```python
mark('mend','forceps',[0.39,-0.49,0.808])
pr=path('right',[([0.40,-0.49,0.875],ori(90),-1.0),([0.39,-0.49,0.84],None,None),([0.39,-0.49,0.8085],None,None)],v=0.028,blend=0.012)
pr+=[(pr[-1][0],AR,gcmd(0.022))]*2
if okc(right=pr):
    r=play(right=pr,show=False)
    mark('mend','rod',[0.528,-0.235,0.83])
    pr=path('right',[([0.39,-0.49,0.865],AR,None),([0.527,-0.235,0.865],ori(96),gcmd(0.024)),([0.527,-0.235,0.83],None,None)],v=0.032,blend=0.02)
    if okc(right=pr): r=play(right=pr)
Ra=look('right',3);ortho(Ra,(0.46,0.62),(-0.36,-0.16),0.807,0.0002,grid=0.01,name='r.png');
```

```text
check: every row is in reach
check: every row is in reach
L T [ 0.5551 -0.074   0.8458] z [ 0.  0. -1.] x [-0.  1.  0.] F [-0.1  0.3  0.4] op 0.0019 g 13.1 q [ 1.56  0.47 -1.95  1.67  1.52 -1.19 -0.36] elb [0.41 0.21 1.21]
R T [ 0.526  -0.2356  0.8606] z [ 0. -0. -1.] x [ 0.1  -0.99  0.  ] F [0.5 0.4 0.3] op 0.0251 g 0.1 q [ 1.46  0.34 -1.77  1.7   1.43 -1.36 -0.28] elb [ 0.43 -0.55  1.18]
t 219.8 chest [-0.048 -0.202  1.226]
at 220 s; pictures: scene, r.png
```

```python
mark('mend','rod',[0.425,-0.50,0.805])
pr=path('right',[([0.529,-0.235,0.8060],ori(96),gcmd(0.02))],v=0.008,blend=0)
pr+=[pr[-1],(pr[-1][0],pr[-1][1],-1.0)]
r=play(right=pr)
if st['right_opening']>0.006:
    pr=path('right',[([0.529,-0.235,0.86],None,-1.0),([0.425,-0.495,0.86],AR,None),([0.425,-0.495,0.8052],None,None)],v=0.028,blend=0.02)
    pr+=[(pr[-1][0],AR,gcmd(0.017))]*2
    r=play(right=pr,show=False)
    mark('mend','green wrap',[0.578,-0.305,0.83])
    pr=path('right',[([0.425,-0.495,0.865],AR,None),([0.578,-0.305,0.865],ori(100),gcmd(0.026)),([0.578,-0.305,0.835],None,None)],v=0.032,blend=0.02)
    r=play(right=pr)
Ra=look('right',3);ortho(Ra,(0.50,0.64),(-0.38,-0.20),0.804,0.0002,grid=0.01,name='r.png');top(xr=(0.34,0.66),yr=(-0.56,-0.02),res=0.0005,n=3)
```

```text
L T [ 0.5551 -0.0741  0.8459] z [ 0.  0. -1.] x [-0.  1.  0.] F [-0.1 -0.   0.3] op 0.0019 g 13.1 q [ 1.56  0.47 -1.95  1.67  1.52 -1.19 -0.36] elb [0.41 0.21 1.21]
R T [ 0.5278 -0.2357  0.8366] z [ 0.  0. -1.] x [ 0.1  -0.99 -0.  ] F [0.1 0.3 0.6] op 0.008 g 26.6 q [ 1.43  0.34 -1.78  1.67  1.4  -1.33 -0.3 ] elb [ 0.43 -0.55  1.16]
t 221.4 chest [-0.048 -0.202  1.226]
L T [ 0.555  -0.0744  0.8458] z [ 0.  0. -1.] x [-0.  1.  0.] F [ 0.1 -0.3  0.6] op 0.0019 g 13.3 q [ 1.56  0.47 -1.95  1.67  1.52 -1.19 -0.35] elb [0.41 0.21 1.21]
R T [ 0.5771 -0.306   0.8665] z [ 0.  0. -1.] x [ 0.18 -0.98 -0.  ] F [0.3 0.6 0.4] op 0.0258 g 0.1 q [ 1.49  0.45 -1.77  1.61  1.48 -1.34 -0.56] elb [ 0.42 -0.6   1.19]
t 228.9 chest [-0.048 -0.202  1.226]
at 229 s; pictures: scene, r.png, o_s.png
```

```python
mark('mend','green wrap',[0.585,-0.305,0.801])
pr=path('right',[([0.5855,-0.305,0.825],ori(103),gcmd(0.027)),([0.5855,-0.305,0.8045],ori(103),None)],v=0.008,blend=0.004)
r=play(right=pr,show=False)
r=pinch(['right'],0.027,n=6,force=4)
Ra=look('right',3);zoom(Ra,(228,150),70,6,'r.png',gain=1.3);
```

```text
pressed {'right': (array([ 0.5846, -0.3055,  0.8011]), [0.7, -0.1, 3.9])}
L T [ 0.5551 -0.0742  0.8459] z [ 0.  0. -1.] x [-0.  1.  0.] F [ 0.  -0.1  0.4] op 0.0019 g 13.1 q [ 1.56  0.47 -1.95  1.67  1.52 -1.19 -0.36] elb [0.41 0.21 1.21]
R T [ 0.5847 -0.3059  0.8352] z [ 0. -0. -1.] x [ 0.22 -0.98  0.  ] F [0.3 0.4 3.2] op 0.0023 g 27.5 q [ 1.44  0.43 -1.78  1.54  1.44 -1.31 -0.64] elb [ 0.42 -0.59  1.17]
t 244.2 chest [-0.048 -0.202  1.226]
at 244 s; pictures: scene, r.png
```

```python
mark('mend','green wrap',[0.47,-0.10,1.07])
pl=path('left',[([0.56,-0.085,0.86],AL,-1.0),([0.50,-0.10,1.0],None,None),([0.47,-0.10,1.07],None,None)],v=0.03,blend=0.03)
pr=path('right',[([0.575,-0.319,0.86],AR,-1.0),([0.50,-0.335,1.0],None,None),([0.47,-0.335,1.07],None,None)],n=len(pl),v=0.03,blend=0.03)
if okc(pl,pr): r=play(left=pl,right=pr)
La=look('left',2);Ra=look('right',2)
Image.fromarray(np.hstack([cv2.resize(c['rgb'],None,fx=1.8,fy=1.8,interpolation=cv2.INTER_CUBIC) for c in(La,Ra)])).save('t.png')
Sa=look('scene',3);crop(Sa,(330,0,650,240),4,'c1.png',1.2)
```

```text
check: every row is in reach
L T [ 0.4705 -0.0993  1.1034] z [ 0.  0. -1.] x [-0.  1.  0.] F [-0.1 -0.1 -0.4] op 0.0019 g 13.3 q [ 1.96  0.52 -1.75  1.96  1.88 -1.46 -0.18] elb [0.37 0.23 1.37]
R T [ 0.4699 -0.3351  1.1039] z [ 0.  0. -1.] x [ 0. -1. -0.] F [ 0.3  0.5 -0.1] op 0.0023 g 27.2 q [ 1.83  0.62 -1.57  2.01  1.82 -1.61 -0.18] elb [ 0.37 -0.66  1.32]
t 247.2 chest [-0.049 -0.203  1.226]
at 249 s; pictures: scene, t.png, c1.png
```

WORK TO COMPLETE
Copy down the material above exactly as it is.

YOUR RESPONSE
```python
mark('mend','forceps',[0.39,-0.49,0.808])
pr=path('right',[([0.40,-0.49,0.875],ori(90),-1.0),([0.39,-0.49,0.84],None,None),([0.39,-0.49,0.8085],None,None)],v=0.028,blend=0.012)
pr+=[(pr[-1][0],AR,gcmd(0.022))]*2
if okc(right=pr):
    r=play(right=pr,show=False)
    mark('mend','rod',[0.528,-0.235,0.83])
    pr=path('right',[([0.39,-0.49,0.865],AR,None),([0.527,-0.235,0.865],ori(96),gcmd(0.024)),([0.527,-0.235,0.83],None,None)],v=0.032,blend=0.02)
    if okc(right=pr): r=play(right=pr)
Ra=look('right',3);ortho(Ra,(0.46,0.62),(-0.36,-0.16),0.807,0.0002,grid=0.01,name='r.png');
```

```text
check: every row is in reach
check: every row is in reach
L T [ 0.5551 -0.074   0.8458] z [ 0.  0. -1.] x [-0.  1.  0.] F [-0.1  0.3  0.4] op 0.0019 g 13.1 q [ 1.56  0.47 -1.95  1.67  1.52 -1.19 -0.36] elb [0.41 0.21 1.21]
R T [ 0.526  -0.2356  0.8606] z [ 0. -0. -1.] x [ 0.1  -0.99  0.  ] F [0.5 0.4 0.3] op 0.0251 g 0.1 q [ 1.46  0.34 -1.77  1.7   1.43 -1.36 -0.28] elb [ 0.43 -0.55  1.18]
t 219.8 chest [-0.048 -0.202  1.226]
at 220 s; pictures: scene, r.png
```

```python
mark('mend','rod',[0.425,-0.50,0.805])
pr=path('right',[([0.529,-0.235,0.8060],ori(96),gcmd(0.02))],v=0.008,blend=0)
pr+=[pr[-1],(pr[-1][0],pr[-1][1],-1.0)]
r=play(right=pr)
if st['right_opening']>0.006:
    pr=path('right',[([0.529,-0.235,0.86],None,-1.0),([0.425,-0.495,0.86],AR,None),([0.425,-0.495,0.8052],None,None)],v=0.028,blend=0.02)
    pr+=[(pr[-1][0],AR,gcmd(0.017))]*2
    r=play(right=pr,show=False)
    mark('mend','green wrap',[0.578,-0.305,0.83])
    pr=path('right',[([0.425,-0.495,0.865],AR,None),([0.578,-0.305,0.865],ori(100),gcmd(0.026)),([0.578,-0.305,0.835],None,None)],v=0.032,blend=0.02)
    r=play(right=pr)
Ra=look('right',3);ortho(Ra,(0.50,0.64),(-0.38,-0.20),0.804,0.0002,grid=0.01,name='r.png');top(xr=(0.34,0.66),yr=(-0.56,-0.02),res=0.0005,n=3)
```

```text
L T [ 0.5551 -0.0741  0.8459] z [ 0.  0. -1.] x [-0.  1.  0.] F [-0.1 -0.   0.3] op 0.0019 g 13.1 q [ 1.56  0.47 -1.95  1.67  1.52 -1.19 -0.36] elb [0.41 0.21 1.21]
R T [ 0.5278 -0.2357  0.8366] z [ 0.  0. -1.] x [ 0.1  -0.99 -0.  ] F [0.1 0.3 0.6] op 0.008 g 26.6 q [ 1.43  0.34 -1.78  1.67  1.4  -1.33 -0.3 ] elb [ 0.43 -0.55  1.16]
t 221.4 chest [-0.048 -0.202  1.226]
L T [ 0.555  -0.0744  0.8458] z [ 0.  0. -1.] x [-0.  1.  0.] F [ 0.1 -0.3  0.6] op 0.0019 g 13.3 q [ 1.56  0.47 -1.95  1.67  1.52 -1.19 -0.35] elb [0.41 0.21 1.21]
R T [ 0.5771 -0.306   0.8665] z [ 0.  0. -1.] x [ 0.18 -0.98 -0.  ] F [0.3 0.6 0.4] op 0.0258 g 0.1 q [ 1.49  0.45 -1.77  1.61  1.48 -1.34 -0.56] elb [ 0.42 -0.6   1.19]
t 228.9 chest [-0.048 -0.202  1.226]
at 229 s; pictures: scene, r.png, o_s.png
```

```python
mark('mend','green wrap',[0.585,-0.305,0.801])
pr=path('right',[([0.5855,-0.305,0.825],ori(103),gcmd(0.027)),([0.5855,-0.305,0.8045],ori(103),None)],v=0.008,blend=0.004)
r=play(right=pr,show=False)
r=pinch(['right'],0.027,n=6,force=4)
Ra=look('right',3);zoom(Ra,(228,150),70,6,'r.png',gain=1.3);
```

```text
pressed {'right': (array([ 0.5846, -0.3055,  0.8011]), [0.7, -0.1, 3.9])}
L T [ 0.5551 -0.0742  0.8459] z [ 0.  0. -1.] x [-0.  1.  0.] F [ 0.  -0.1  0.4] op 0.0019 g 13.1 q [ 1.56  0.47 -1.95  1.67  1.52 -1.19 -0.36] elb [0.41 0.21 1.21]
R T [ 0.5847 -0.3059  0.8352] z [ 0. -0. -1.] x [ 0.22 -0.98  0.  ] F [0.3 0.4 3.2] op 0.0023 g 27.5 q [ 1.44  0.43 -1.78  1.54  1.44 -1.31 -0.64] elb [ 0.42 -0.59  1.17]
t 244.2 chest [-0.048 -0.202  1.226]
at 244 s; pictures: scene, r.png
```

```python
mark('mend','green wrap',[0.47,-0.10,1.07])
pl=path('left',[([0.56,-0.085,0.86],AL,-1.0),([0.50,-0.10,1.0],None,None),([0.47,-0.10,1.07],None,None)],v=0.03,blend=0.03)
pr=path('right',[([0.575,-0.319,0.86],AR,-1.0),([0.50,-0.335,1.0],None,None),([0.47,-0.335,1.07],None,None)],n=len(pl),v=0.03,blend=0.03)
if okc(pl,pr): r=play(left=pl,right=pr)
La=look('left',2);Ra=look('right',2)
Image.fromarray(np.hstack([cv2.resize(c['rgb'],None,fx=1.8,fy=1.8,interpolation=cv2.INTER_CUBIC) for c in(La,Ra)])).save('t.png')
Sa=look('scene',3);crop(Sa,(330,0,650,240),4,'c1.png',1.2)
```

```text
check: every row is in reach
L T [ 0.4705 -0.0993  1.1034] z [ 0.  0. -1.] x [-0.  1.  0.] F [-0.1 -0.1 -0.4] op 0.0019 g 13.3 q [ 1.96  0.52 -1.75  1.96  1.88 -1.46 -0.18] elb [0.37 0.23 1.37]
R T [ 0.4699 -0.3351  1.1039] z [ 0.  0. -1.] x [ 0. -1. -0.] F [ 0.3  0.5 -0.1] op 0.0023 g 27.2 q [ 1.83  0.62 -1.57  2.01  1.82 -1.61 -0.18] elb [ 0.37 -0.66  1.32]
t 247.2 chest [-0.049 -0.203  1.226]
at 249 s; pictures: scene, t.png, c1.png
```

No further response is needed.